Dutch lieutenant-general and aide-de-camp

Antonie Frederik Jan Floris Jacob Baron van Omphal, MWO (2 May 1788 – 8 July 1863) was a Dutch lieutenant-general and extraordinary aide-de-camp to William III of the Netherlands. He was awarded a knighthood in the Military William Order among other honours.

== Family background ==
Antonie Frederik Jan Floris Jacob van Omphal was born on 2 May 1788 in Tiel in the Dutch Republic. He was a son of Diederik van Omphal, lord of IJzendoorn (1752–1813), and his second wife Wilhelmina Anna Cornelia de Pagniet (1765–1806). His father and grandfather had been officers in the service of the Dutch States Army, the forces of the Staten-Generaal. His ancestor Jacob von Omphal (1500–1557) was ennobled by the Holy Roman Emperor Ferdinand I. Van Omphal himself was made a baron in 1834; he died, unmarried, in 1863, and his line came to an end.

==Military career==
Van Omphal began his active service during the Kingdom of Holland. Part of the Dutch expeditionary force to Spain, he participated in the Battle of Ciudad Real. In 1810, the kingdom was annexed by the First French Empire and the Dutch forces were incorporated in the French army. As a result, in 1812 Van Omphal took part in the French invasion of Russia; he was one of the few Dutch survivors. He was noted for his courage during the Battle of Leipzig (16–18 October 1813); at the time he was a first lieutenant for the second regiment of lancers of the Imperial Guard of Napoleon I.

After the French defeat of 1814, Van Omphal entered the service of the new Principality of the Netherlands. He was present at the Battle of Quatre-Bras, where the Dutch forces blocked the advance of Marshall Ney, and two days later at the Battle of Waterloo. He was awarded the Military William Order in 1815, as a captain. On 1 November 1825 he was promoted to captain, serving as aide-de-camp to lieutenant-general David Hendrik Chassé. Van Omphal went on to serve as aide-de-camp for three kings: William I, Willem II, and William III. On 1 September 1831 he was made a lieutenant colonel, and after promotion to colonel in 1837 he commanded the first regiment of cuirassiers. He was honourably discharged from the army on 1 August 1851 with the pension and rank of lieutenant-general. In 1852 the king honoured Van Omphal by assigning him to attend the funeral of the Duke of Wellington. The two had been friends for many years; Wellington had held an annual banquet every 18 June commemorating Waterloo, which Van Omphal had always attended.
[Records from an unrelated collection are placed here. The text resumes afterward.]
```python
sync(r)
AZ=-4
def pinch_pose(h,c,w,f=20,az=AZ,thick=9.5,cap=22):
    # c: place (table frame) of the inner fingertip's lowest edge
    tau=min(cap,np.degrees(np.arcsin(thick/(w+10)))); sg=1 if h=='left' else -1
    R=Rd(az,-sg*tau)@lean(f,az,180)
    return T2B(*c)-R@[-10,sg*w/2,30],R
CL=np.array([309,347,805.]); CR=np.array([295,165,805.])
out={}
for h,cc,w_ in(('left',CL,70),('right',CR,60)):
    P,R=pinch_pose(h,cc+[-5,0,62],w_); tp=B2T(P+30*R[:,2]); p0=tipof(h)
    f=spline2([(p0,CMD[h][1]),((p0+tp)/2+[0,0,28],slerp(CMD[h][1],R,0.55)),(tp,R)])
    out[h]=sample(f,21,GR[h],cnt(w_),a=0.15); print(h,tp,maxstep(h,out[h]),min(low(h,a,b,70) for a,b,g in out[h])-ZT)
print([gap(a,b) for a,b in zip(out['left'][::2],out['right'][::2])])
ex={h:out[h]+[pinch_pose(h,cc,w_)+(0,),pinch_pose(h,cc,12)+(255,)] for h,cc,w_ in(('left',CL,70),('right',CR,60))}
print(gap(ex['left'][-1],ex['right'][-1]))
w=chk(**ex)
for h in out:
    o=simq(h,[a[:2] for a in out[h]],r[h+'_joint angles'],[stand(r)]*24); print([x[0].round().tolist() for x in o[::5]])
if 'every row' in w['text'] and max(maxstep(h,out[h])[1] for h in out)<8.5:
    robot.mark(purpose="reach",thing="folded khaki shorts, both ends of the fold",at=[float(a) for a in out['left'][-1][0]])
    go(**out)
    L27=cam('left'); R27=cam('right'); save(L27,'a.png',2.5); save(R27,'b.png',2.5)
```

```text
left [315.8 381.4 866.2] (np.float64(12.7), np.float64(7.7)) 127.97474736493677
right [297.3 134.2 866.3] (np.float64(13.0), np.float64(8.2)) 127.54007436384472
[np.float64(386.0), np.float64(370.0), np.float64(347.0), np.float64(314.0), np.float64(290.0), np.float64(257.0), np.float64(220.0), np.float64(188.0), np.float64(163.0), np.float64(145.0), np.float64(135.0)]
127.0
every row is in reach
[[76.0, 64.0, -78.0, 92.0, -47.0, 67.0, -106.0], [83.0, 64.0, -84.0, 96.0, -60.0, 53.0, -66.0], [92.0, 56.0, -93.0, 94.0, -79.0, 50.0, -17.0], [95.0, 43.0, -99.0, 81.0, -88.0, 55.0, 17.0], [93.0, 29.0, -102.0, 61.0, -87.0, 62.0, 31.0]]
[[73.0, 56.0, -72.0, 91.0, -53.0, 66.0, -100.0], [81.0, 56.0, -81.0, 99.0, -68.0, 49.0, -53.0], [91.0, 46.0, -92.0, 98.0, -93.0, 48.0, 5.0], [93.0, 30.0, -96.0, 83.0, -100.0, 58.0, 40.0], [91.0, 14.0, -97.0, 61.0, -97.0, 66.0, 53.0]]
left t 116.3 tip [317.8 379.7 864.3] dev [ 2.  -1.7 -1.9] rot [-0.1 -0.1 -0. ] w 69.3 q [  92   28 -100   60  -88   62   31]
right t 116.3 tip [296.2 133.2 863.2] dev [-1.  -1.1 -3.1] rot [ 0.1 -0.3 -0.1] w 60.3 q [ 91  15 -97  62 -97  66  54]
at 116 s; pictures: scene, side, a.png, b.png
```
Van Omphal was made a knight in the Military William Order, Grand Cross (1849) and commander (1857) in the Order of the Oak Crown, a knight of the Legion of Honour, a commander of the Royal Guelphic Order and the Order of the Dannebrog, a knight of the Order of St. John, of the Order of St. Anna second class with diamonds, of the Order of the Red Eagle second class, of the Order of the Sword with grand cross and of the Order of Saint Stanislaus first class, and a Grand Officer of the Order of Leopold (1859). After his discharge he served among other posts as director of the fund for the widows and orphans of Army officers.

He died in The Hague on 8 July 1863, and was buried there at the Eik en Duinen cemetery.